Extropic is looking for junior ML scientists to join our residency program on either a part-time or full-time basis. This is a flexible program that can be similar to an internship (minimum 3 months) but we give our residents far more autonomy than most internships.

Our hardware massively accelerates certain kinds of probabilistic inference, and residents will help pioneer the science of training models in the thermodynamic paradigm.

 
 

Responsibilities

  • Collaborate with senior researchers to derive the theory of new probabilistic models and their learning rules, including energy-based models and diffusion models

  • Scale up experimentation infrastructure and optimize over the design space of models

  • Implement, visualize, and evaluate new architectures, training algorithms, and benchmarks

  • Publish papers, contribute to open source, and communicate design insights to our hardware team

     

Required Qualifications

  • Experience in scientific Python with JAX or similar deep learning framework (PyTorch, TensorFlow, or Keras)

  • Strong foundations in probability and linear algebra

  • Projects or papers demonstrating hands-on experience in applied machine learning and data science

     

Preferred Qualifications

  • Familiarity with deep learning theory and literature, including theory of over-parameterization and scaling laws

  • Experience training energy-based models (EBMs) or diffusion models

  • Experience with graph neural networks (GNNs) or graph message passing algorithms

  • Experience with infrastructure for deep learning experimentation and training (Slurm, Ray, Kubernetes, Weights & Biases, etc.)
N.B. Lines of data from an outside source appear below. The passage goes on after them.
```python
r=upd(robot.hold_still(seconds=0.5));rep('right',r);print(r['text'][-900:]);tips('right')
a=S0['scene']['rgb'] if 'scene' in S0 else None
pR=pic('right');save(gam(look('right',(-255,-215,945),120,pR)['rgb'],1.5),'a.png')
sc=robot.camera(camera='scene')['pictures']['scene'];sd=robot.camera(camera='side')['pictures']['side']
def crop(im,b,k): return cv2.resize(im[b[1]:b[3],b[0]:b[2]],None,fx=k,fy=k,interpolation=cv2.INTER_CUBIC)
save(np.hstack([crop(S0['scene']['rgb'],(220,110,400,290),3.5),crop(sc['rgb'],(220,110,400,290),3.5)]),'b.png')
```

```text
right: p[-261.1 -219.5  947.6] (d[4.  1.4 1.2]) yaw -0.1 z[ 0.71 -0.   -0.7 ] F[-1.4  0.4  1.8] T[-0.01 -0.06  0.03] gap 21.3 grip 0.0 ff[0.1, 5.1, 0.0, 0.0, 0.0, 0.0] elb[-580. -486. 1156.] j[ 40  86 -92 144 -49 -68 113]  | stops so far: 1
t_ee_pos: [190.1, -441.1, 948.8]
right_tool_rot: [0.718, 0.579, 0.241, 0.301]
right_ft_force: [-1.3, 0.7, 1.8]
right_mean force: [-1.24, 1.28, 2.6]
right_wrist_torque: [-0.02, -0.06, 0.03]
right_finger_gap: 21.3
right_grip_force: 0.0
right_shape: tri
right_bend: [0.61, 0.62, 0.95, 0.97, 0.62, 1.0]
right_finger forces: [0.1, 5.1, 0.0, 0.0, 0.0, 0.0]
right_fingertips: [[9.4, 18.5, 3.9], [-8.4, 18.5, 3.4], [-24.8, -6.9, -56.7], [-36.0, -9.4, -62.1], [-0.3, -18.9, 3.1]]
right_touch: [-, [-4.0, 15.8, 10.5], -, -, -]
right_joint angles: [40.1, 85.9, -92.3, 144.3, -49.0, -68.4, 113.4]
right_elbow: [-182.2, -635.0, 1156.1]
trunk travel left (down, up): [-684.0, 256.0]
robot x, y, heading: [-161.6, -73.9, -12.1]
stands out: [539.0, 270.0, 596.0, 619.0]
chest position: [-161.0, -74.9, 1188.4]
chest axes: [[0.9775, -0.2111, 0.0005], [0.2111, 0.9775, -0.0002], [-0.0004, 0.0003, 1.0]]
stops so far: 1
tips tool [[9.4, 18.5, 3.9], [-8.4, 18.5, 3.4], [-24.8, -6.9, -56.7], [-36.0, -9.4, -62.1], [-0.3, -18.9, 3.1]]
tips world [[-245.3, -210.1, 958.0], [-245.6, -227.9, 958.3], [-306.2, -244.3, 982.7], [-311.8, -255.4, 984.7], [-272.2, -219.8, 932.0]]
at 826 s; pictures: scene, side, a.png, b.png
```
  • Strong theoretical background in information geometry

  • Strong grasp of computational Bayesian methods, including MCMC sampling methods and variational inference

  • Publications in top ML conferences (NeurIPS, ICML, ICLR, CVPR, etc.)

Extropic is an equal opportunity employer

This position will require access to information subject to control under U.S. export control laws and regulations, including the Export Administration Regulations (“EAR”). Please note that any offer for employment will be conditioned on authorization to receive controlled items.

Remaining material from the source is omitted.